The first fabrication step to construct the PSi–polymer structure is formation of an alkyne self-assembled monolayer to form surface 1, Scheme 1 by a thermal hydrosilylation method previously described by our group (ESI).31 It was then followed by the attachment of polymer P1 as explained below.


image file: c3py01638b-s1.tif
Scheme 1 Schematic of the surface modification steps required for the preparation of an enzymatic responsive platform for monitoring proteinase activity. Firstly, an antifouling polymer (P1) was attached to the alkyne functional surface (1) using “click” chemistry to form surface 2. The acid moieties of the polymer were further activated and reacted with the peptide using EDC/NHS chemistry (3). Surfaces incubated with the sacrificial polymer P2 result in the final surface 4.
‘Click’ derivatization.
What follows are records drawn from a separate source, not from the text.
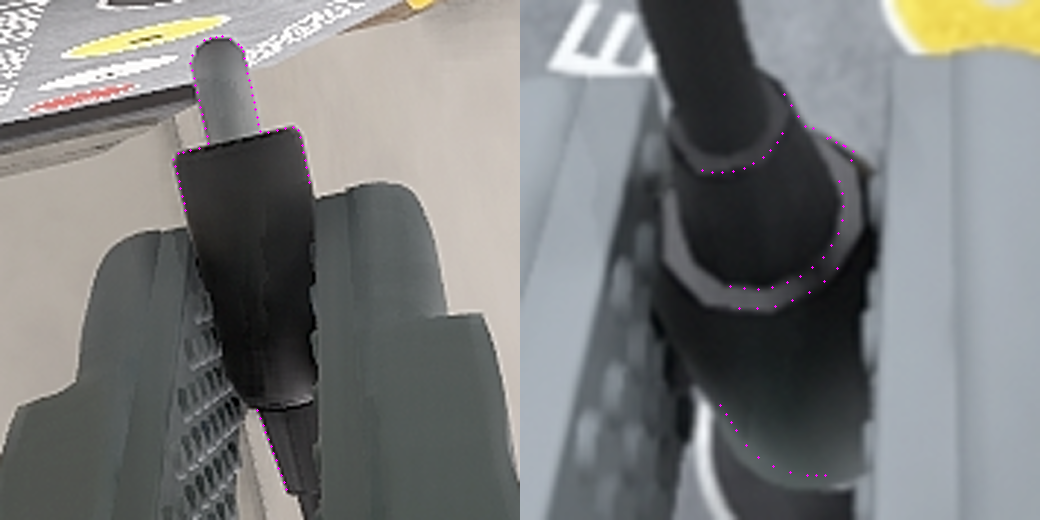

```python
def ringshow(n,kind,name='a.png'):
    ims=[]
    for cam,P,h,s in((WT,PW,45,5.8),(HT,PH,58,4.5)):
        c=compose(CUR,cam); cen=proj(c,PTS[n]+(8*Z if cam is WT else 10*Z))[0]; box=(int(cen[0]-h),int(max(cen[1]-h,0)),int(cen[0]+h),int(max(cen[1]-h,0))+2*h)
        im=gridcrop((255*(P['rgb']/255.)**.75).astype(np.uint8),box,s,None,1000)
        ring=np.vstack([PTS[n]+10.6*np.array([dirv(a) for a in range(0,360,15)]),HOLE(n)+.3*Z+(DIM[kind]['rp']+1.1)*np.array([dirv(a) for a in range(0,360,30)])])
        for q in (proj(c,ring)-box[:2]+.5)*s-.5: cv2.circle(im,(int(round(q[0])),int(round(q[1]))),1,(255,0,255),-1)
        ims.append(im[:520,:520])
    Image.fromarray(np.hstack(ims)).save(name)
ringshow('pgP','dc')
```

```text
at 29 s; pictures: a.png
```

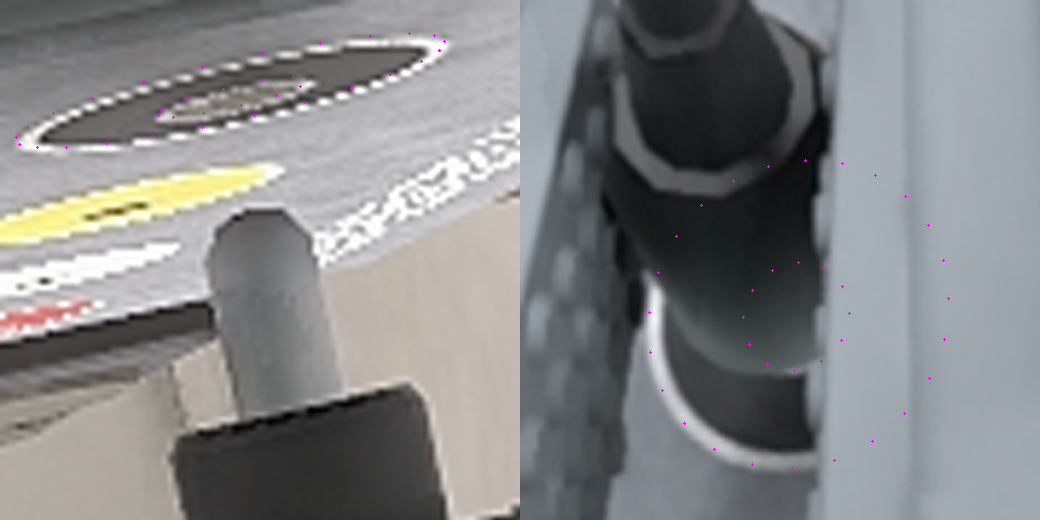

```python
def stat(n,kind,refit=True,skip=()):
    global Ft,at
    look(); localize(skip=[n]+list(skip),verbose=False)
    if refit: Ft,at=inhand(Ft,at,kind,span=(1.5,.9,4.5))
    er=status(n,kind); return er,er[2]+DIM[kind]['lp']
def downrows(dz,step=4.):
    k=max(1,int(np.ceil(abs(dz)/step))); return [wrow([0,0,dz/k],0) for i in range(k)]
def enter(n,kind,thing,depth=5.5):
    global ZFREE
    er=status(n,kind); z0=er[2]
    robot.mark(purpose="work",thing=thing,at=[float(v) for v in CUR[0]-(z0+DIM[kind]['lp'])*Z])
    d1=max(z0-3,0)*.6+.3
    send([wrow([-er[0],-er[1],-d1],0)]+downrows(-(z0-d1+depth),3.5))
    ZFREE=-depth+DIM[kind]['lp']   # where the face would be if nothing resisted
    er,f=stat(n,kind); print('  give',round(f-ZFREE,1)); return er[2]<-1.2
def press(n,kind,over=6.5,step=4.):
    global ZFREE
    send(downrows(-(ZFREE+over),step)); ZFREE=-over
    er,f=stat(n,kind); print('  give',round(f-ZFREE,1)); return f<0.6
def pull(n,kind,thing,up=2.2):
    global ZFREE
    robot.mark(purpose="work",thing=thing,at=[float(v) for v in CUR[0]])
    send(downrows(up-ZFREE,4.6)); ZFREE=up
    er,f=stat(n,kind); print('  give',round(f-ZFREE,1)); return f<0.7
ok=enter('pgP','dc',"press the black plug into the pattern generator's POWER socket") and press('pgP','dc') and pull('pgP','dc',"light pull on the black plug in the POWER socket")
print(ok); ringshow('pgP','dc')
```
In a standard ‘click’ procedure, to a reaction vial containing the alkyne-functionalized silicon surface were added (i) the azide (P1, 50 mg in 1 mL ethanol), (ii) copper(II) sulphate pentahydrate (1 mL of 400 μM in MilliQ™ water), (iii) sodium ascorbate (4 mg in 1 mL MilliQ™ water), and (iv) N,N,N′,N′-tetramethylethane-1,2-diamine (TMEDA, 20 μL). The reaction was carried out at room temperature and stopped after 17 to 18 h. The prepared surface-bound [1,2,3]-triazole samples (surface 2, Scheme 1) were rinsed consecutively with copious amounts of ethanol and water and then analyzed.
Activation of carboxylic acid. The anti-fouling polymer modified samples were further modified to activate the carboxylic acid moiety to a reactive succinimide ester moiety. 1-Ethyl-3-(3-dimethylaminopropyl)carbodiimide (EDC, 100 mg, 0.05 mmol) and N-hydroxysuccinimide (NHS, 120 mg, 1.05 mmol) were dissolved in MilliQ™ water (5 mL). The acid-terminated polymer on the porous silicon surface was added to this solution and the uncapped flask was left in the dark at room temperature for 3 hours. The activated silicon samples were removed from the reaction mixture and washed with copious amounts of water before being further reacted.
Peptide immobilization. PSi modified samples with activated ester surfaces through EDC/NHS reaction were transferred to a sample flask containing the peptide sequences. Two custom prepared peptide sequences, VPLSLYSGK and SGKGPRQITAK, selectively cleavable by MMP-2 and MMP-9 respectively were used. Peptide immobilization was achieved by incubating the activated samples with 1 mg mL−1 peptide in 1 × PBS for 3 h followed by rinsing with MilliQ™ water and ethanol. This resulted in surface 3 (Scheme 1).
Attachment of the sacrificial polymeric unit, P2. To a reaction vial, 80–100 mg of the synthesized polymer P2 was added to 1 mL of MilliQ™ water. To this reaction vial, the peptide-modified samples were added. The reaction was allowed to take place for a period of 3 h to form surface 4, Scheme 1, after which the samples were rinsed with copious amounts of MilliQ™ water. Optical reflectivity measurements were performed in water following the rinsing of polymerized samples. To ensure there was not any physical absorption of material after each modification step, the chips were rinsed with copious amounts of MilliQ™ water and ethanol.

Proteinase assays

For the proteinase assays, the surface modified samples were placed in a sample with proteinase enzymes in PBS and incubated at 37 °C during the entire duration of measurements. The samples were transferred to the stage and measured under wet conditions at specific designated time intervals. Optical reflectivity spectra were measured using a custom-built optical setup (Fig. S2).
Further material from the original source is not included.